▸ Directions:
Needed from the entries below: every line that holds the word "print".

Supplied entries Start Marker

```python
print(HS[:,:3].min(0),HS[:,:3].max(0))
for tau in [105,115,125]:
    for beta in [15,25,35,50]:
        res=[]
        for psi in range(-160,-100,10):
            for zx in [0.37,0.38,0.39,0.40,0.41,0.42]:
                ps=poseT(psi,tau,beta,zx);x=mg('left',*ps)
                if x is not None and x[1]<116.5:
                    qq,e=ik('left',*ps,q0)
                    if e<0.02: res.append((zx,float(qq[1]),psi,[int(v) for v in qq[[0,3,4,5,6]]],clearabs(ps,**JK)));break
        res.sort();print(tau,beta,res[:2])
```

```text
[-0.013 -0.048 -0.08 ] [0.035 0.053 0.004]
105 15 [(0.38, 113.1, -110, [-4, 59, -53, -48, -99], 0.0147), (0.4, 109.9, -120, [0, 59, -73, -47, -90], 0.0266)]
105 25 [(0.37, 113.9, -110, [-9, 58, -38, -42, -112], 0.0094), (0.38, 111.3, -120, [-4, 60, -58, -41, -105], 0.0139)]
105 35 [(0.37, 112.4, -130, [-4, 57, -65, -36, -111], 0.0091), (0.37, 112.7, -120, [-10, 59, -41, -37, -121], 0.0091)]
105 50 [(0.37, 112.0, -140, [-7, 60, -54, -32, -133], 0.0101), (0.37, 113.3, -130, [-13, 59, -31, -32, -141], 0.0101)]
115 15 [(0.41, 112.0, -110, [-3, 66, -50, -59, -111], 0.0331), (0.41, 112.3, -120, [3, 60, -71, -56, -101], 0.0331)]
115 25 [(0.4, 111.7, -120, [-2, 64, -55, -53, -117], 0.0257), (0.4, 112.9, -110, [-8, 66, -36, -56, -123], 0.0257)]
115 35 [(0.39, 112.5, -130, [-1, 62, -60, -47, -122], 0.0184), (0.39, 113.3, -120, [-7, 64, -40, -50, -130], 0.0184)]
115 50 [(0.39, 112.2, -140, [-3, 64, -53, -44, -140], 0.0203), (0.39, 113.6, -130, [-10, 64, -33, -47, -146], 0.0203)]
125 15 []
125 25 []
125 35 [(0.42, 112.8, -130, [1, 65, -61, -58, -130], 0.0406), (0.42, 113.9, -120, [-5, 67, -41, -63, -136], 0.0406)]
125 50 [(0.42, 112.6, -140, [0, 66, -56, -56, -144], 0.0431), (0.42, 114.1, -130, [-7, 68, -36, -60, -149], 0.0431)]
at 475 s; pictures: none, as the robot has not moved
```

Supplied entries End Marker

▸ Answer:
print(HS[:,:3].min(0),HS[:,:3].max(0))
        res.sort();print(tau,beta,res[:2])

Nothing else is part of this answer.